Okay, so our Fourier analysis book gives us this example of a continuous function with a Fourier series that diverges at a point, by breaking the natural symmetry of the Fourier series:

Define f_N(x) = (sum 1<=|n|<=N) e^(inx)/n and
f~_N(x) = (sum -N<=n<=-1) e^(inx)/n
So that the former is symmetric in n but the latter isn't. These are just the partial sums of the sawtooth function, defined to be 0 (discontinuously) at 0.

Now define P_N(x) = e^(2Nix) f_N(x) and P~_N(x) = e^(2Nix) f~_N(x). Then the former will be symmetric with respect to 2N, but the latter is not. A simple calculation gives us that the partial sums S_M(P_N) are
P_N if M>=3N
P~_N if M=2n
0 if MSo that S_2N breaks the symmetry of P_N, but not for (many) other M.

Now find a convergent series of positive terms a_k and a sequence of integers N_k such that
1) N_(k+1) > 3N_k
2) a_k log(N_k) --> infty as k --> infty.

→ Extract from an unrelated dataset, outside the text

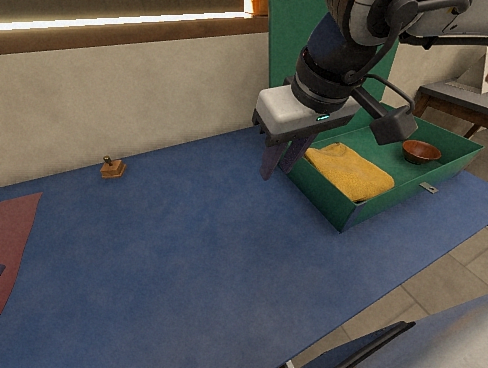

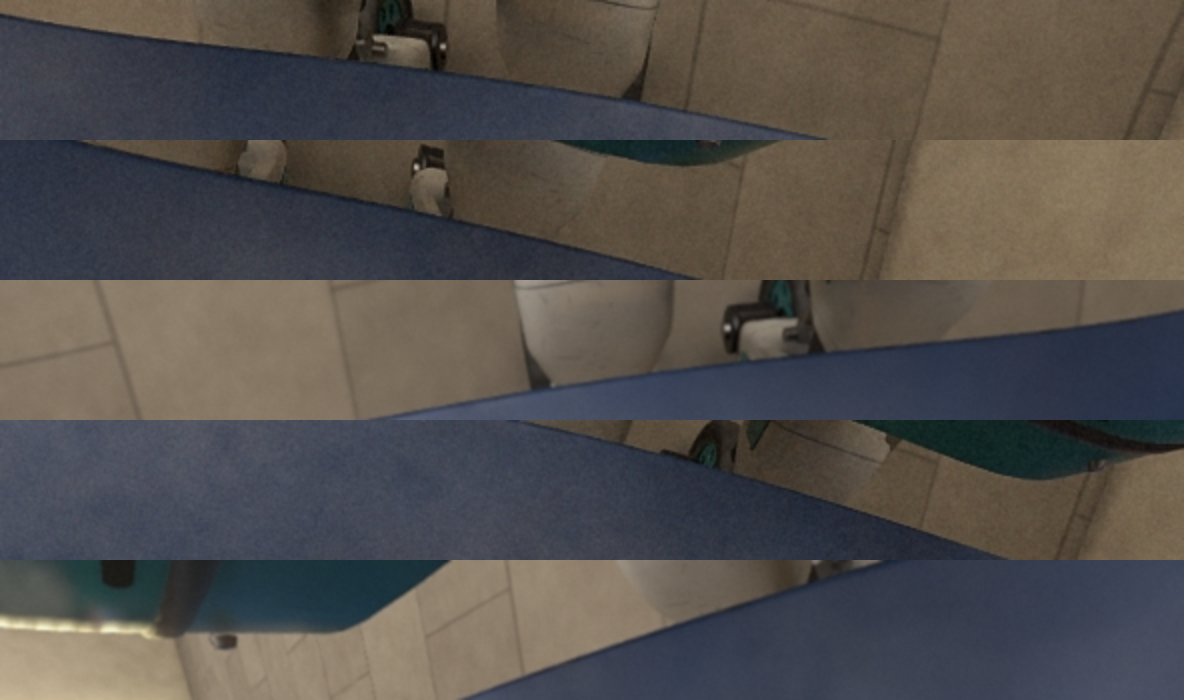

Now let f(x) = (sum k>=1) a_k P_(N_k)(x). The idea is that f(x) is a continuous function, but that
|S_(2N_m)(f)(0)| >= ca_k log(N_m) + O(1) --> infty as m --> infty

I understand everything but the statement that f(x) is continuous at 0. We constructed f(x) from the (slightly modified) partial sums of the Fourier series of a function which is *discontinuous* at the origin. Maybe I'm just stupid, but I haven't been able to figure out a good proof of why f(x) is continuous at 0. Help?